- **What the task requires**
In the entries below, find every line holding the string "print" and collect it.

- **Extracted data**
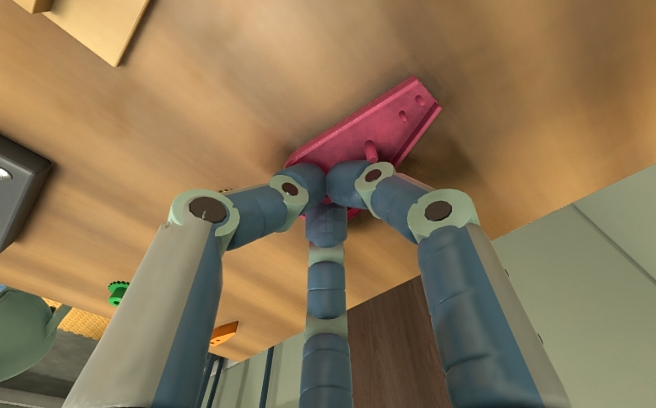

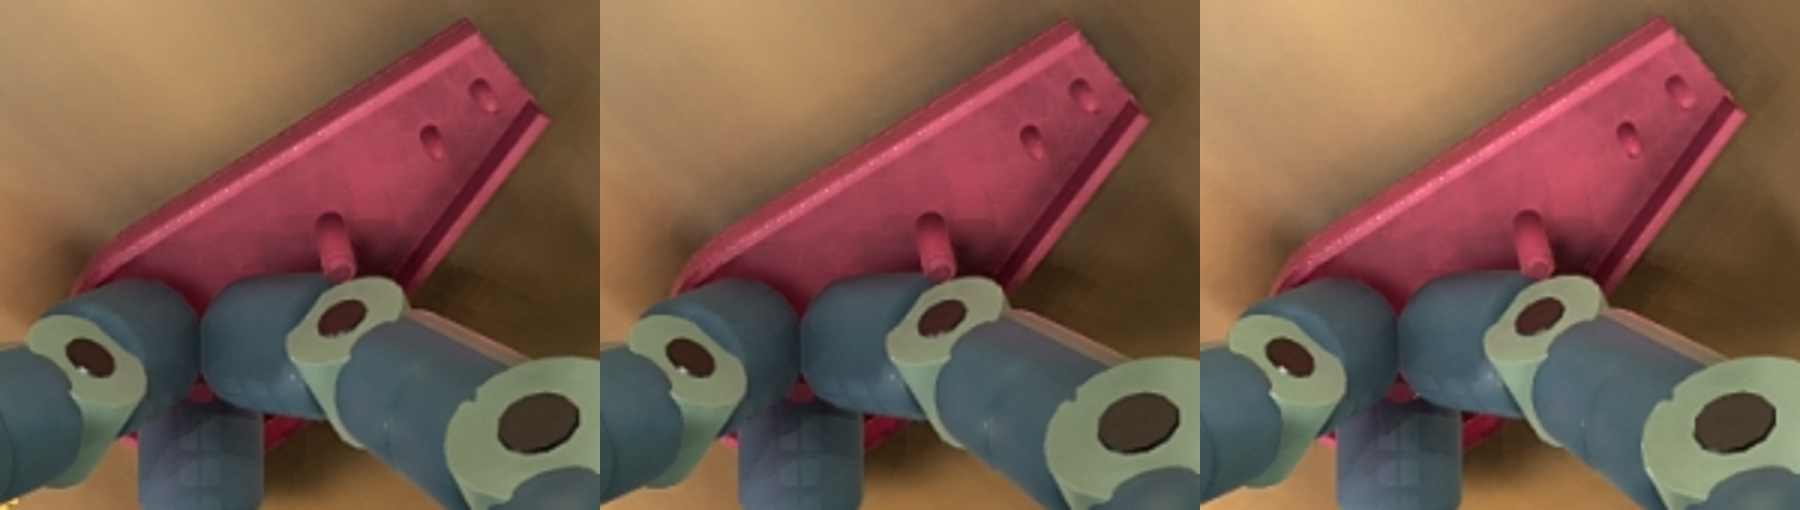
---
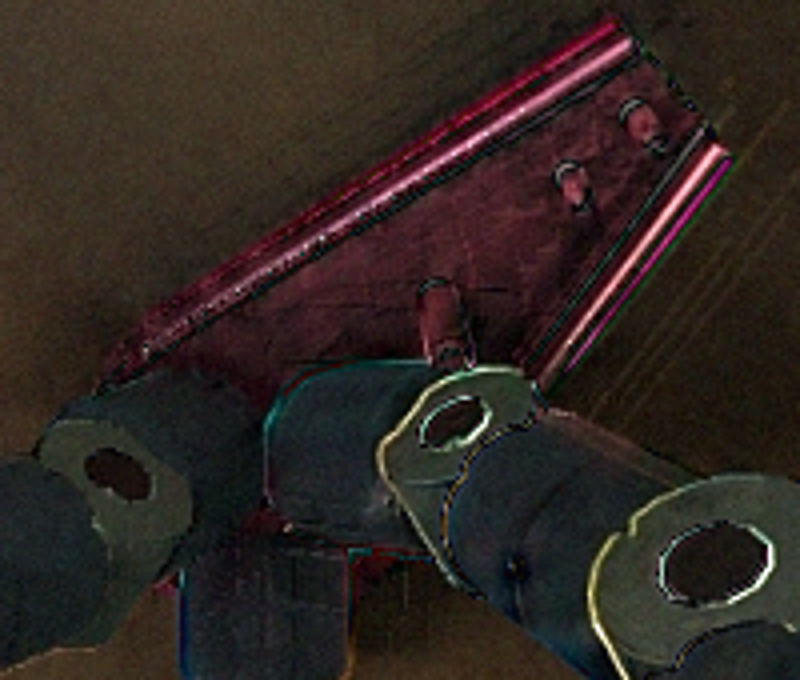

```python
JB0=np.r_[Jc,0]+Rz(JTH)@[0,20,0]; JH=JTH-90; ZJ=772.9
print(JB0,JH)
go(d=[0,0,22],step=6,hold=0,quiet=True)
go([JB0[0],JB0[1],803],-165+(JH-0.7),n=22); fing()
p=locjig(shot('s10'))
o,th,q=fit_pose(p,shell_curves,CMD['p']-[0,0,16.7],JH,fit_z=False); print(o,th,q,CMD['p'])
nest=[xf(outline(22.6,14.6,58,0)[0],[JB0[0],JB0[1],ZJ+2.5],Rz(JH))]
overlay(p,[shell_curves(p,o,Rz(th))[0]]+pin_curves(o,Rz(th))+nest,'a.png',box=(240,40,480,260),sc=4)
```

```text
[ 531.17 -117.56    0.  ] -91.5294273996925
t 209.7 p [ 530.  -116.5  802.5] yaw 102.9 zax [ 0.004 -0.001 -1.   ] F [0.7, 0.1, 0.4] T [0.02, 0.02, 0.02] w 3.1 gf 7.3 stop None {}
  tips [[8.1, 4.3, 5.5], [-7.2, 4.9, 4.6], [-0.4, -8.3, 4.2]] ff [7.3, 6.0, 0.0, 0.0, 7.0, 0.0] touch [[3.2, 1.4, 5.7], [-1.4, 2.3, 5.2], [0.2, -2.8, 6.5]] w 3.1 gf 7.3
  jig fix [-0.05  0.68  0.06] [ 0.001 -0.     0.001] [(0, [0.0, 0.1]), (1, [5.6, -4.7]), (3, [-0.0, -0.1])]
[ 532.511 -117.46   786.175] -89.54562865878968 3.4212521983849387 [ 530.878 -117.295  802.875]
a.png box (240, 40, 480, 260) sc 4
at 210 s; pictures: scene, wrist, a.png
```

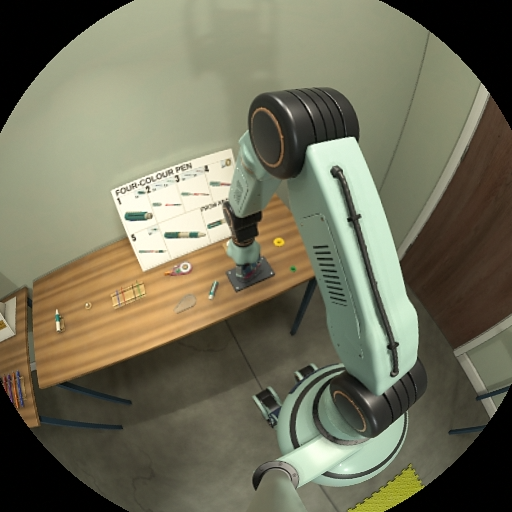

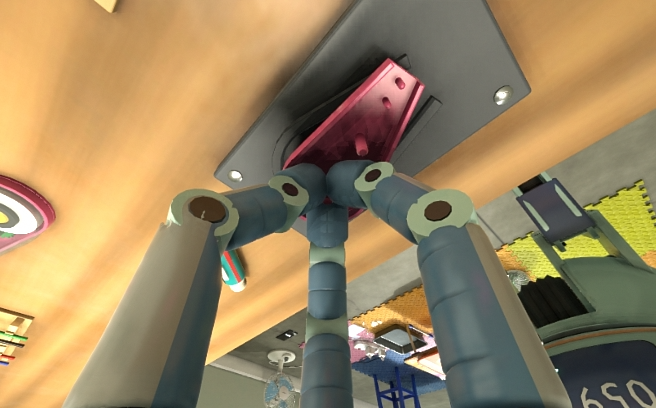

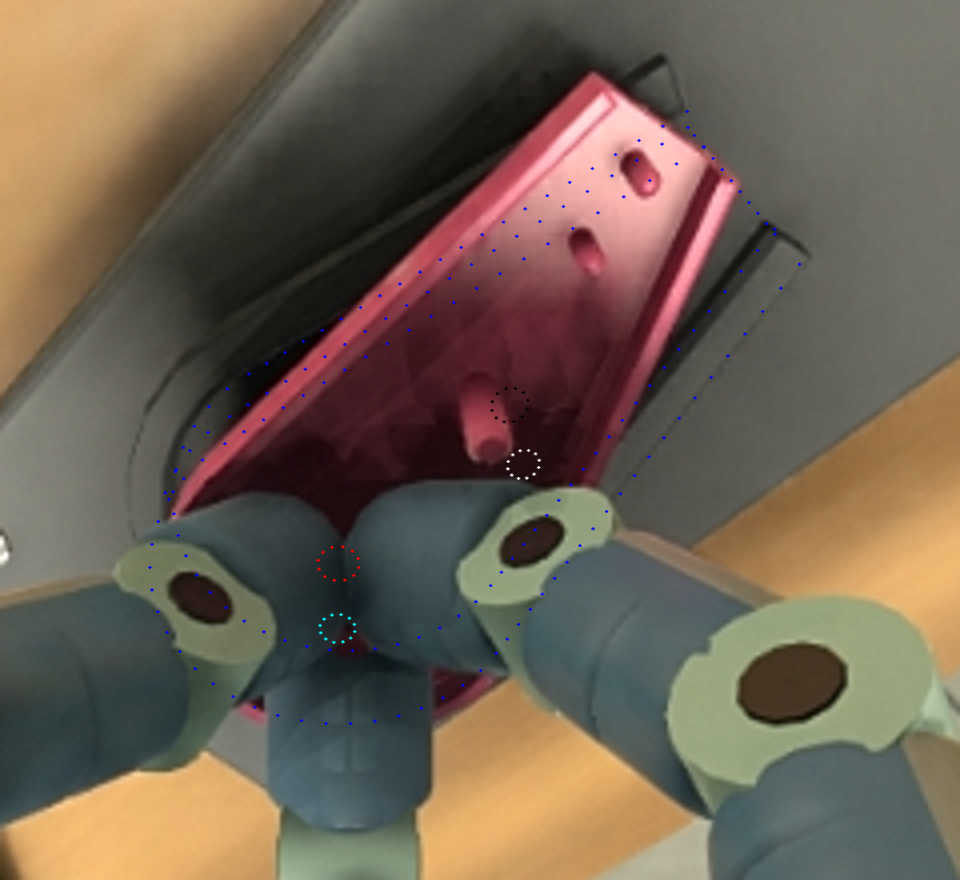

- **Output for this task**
print(JB0,JH)
o,th,q=fit_pose(p,shell_curves,CMD['p']-[0,0,16.7],JH,fit_z=False); print(o,th,q,CMD['p'])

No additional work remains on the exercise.